Research suggests that people with psychopathic traits experience fear-inducing stimuli differently from others, seeming to interpret fear as more positive and less negative. We expected that this reaction, termed fear enjoyment, would impact the effect of fear-inducing stimuli on self-report risk-taking behaviour. Risk-taking was measured before and after viewing excitement- and fear-inducing videos (N = 825). As expected from research showing that fear induction tends to reduce risk-taking tendencies, participants showed reduced risk-taking scores following a fear-inducing stimulus. Importantly, this relationship was moderated by psychopathic traits. Participants who did not decrease their risk-taking tendencies following the video scored significantly higher on psychopathic traits. Also, some of the variance in the relationship between psychopathic traits and change in risk-taking was partly accounted for by fear enjoyment, suggesting that future research should examine whether fear enjoyment may play a role in the relationship between psychopathy and risk-taking.

Bodily feedback: Expansive and upward posture facilitates the experience of positive affect
Patty Van Cappellen et al.
Cognition and Emotion, forthcoming


Most emotion theories recognise the importance of the body in expressing and constructing emotions.

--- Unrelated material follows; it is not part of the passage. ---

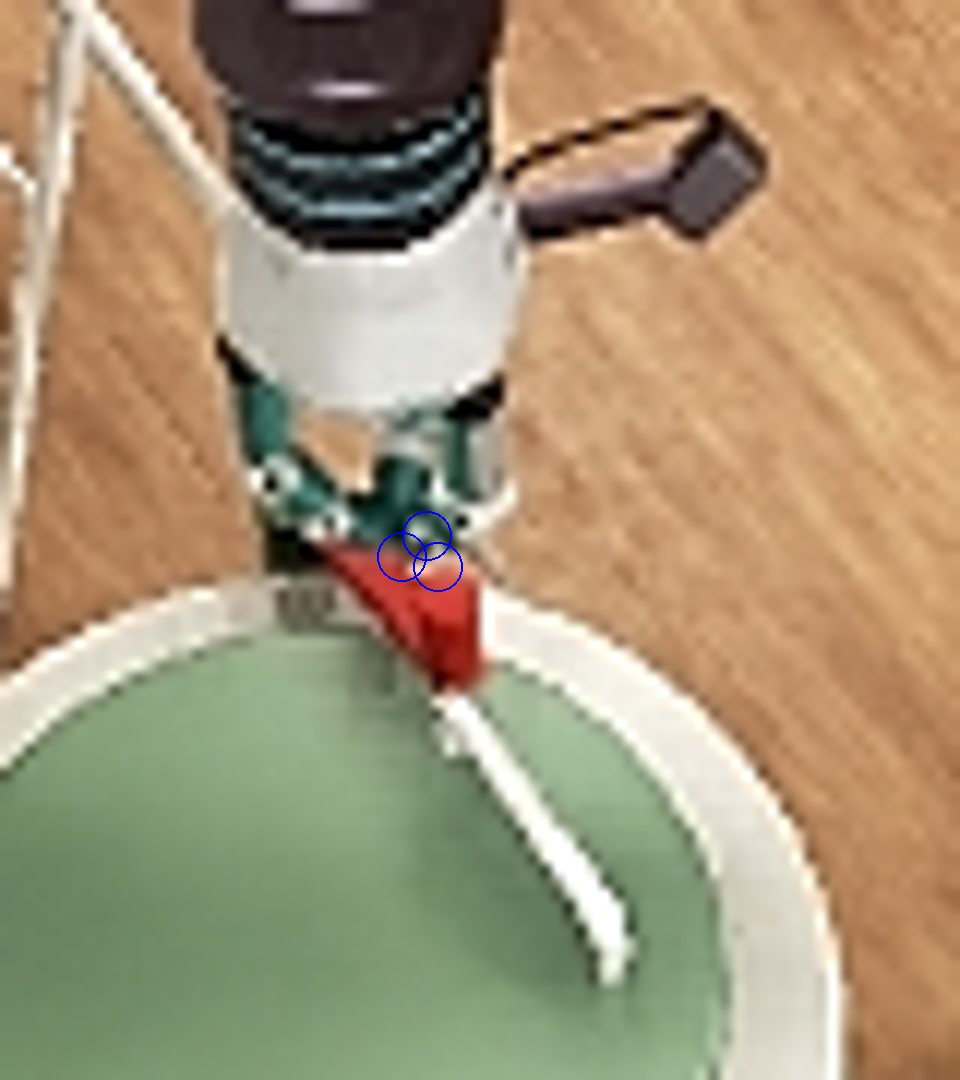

Focusing beyond the face, the present research adds needed empirical data on the effect of static full body postures on positive/negative affect. In Studies 1 (N = 110) and 2 (N = 79), using a bodily feedback paradigm, we manipulated postures to test causal effects on affective and physiological responses to emotionally ambiguous music. Across both studies among U.S. participants, we find the strongest support for an effect of bodily postures that are expansive and oriented upward on positive affect. In addition, an expansive and upward pose also led to greater cardiac vagal reactivity but these changes in parasympathetic activity were not related to affective changes (Study 2). In line with embodied theories, these results provide additional support for the role of postural input in constructing affect. Discussion highlights the relevance of these findings for the study of religious practices during which the postures studied are often adopted.